F1分析|息を吹き返した第2スティントのノリス……一方で心配すぎるフェルスタッペンのペース
エルマノス・ロドリゲス・サーキットを舞台に行なわれたF1メキシコシティGP。決勝レースは、フェラーリのカルロス・サインツJr.が完勝してみせたが、上位勢で特に印象的だったのは、マクラーレンのランド・ノリスの第2スティントのペースだったと言えるだろう。 【ランキング】逆転の可能性はあるのか? 2024年F1ドライバーズランキング ノリスはレース前半、3番手を走っていた。
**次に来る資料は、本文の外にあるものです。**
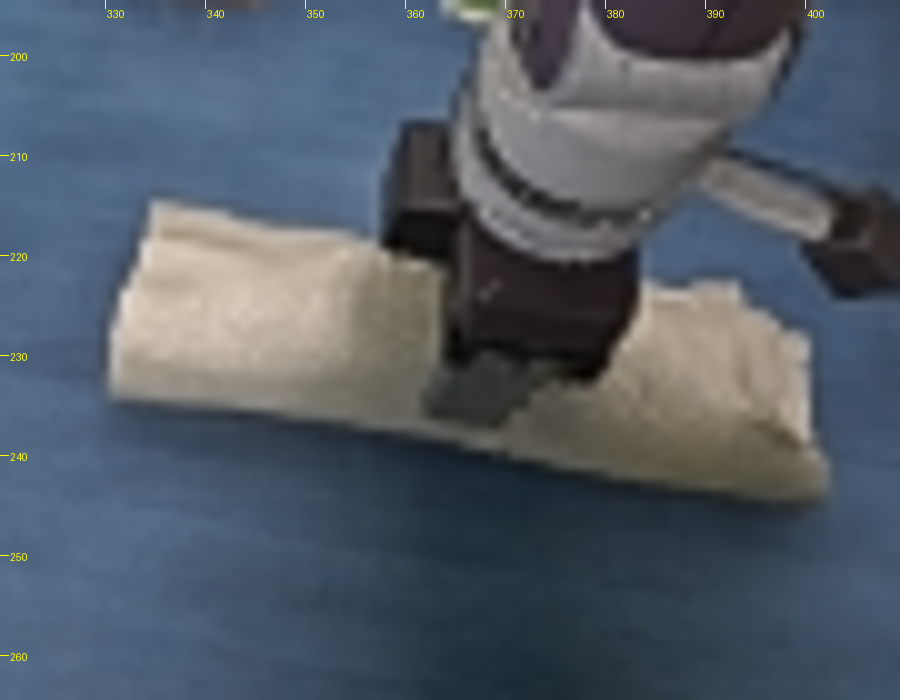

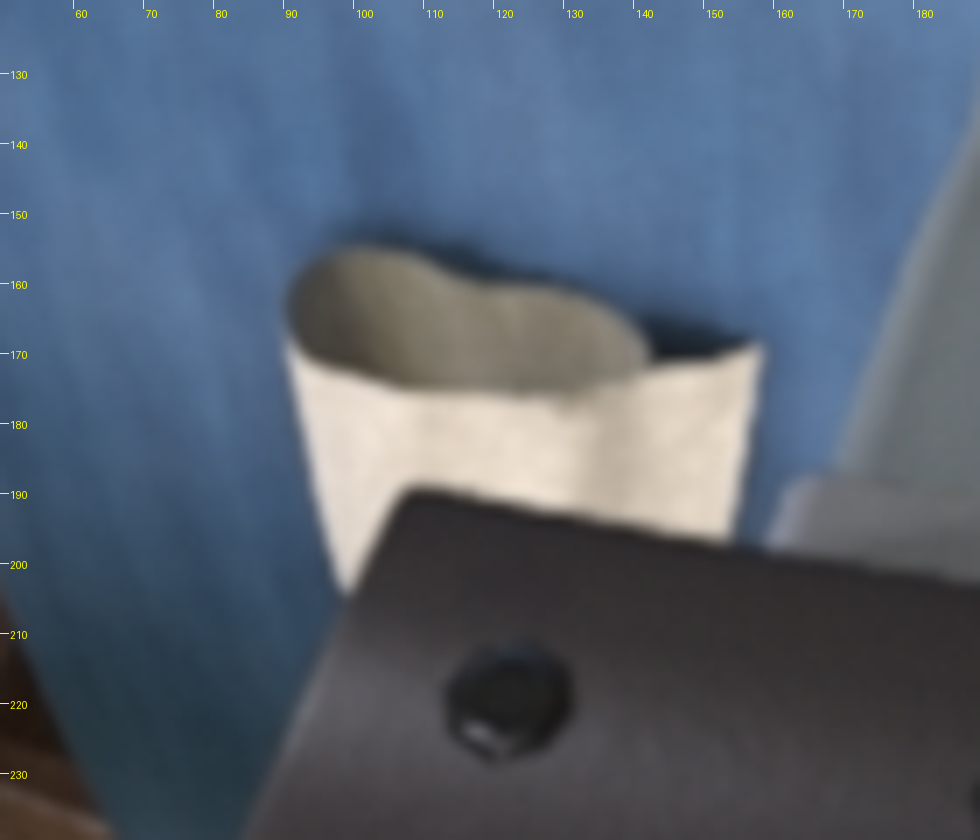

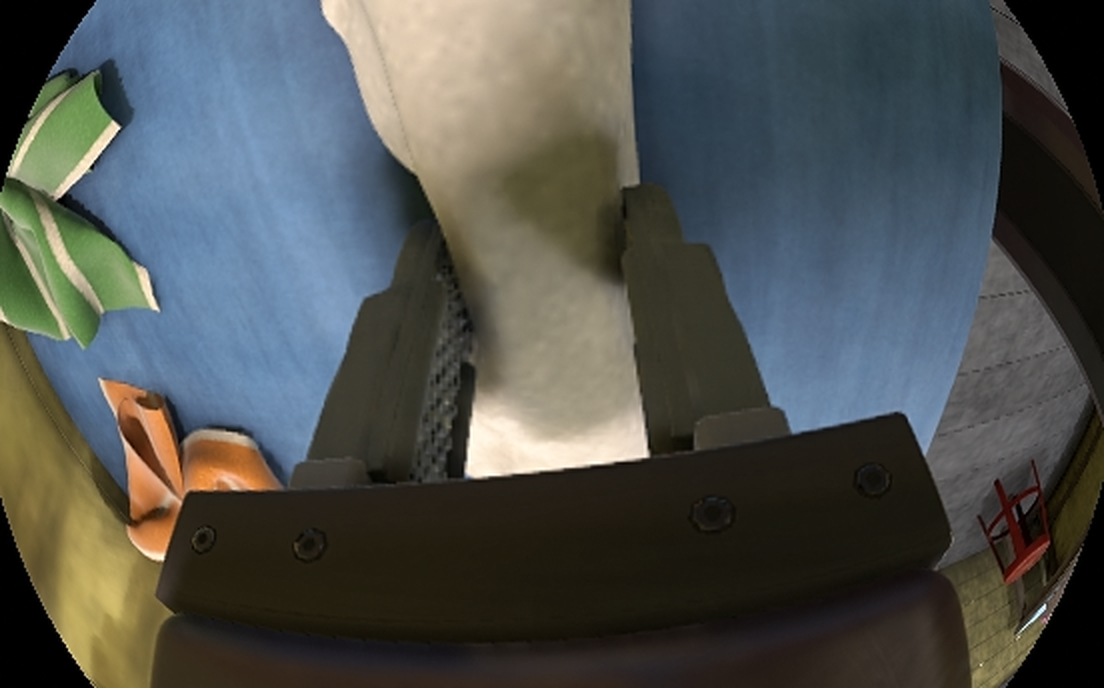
その間、レッドブルのマックス・フェルスタッペンと激しいバトルを展開することとなり、その一瞬の隙を突かれてフェラーリ勢に1-2体制を築かせてしまうことになった。 結局ペナルティ対象となったフェルスタッペンを抜けず、ペースの面でも付き合わされることとなったノリス。その間にフェラーリの、特にカルロス・サインツJr.が大きくリードを築いていくことになった。 ノリスの第1スティントは、フェルスタッペンに抑え込まれたことによってペースが上がらなかったとも言える。しかし、それだけではないように思う。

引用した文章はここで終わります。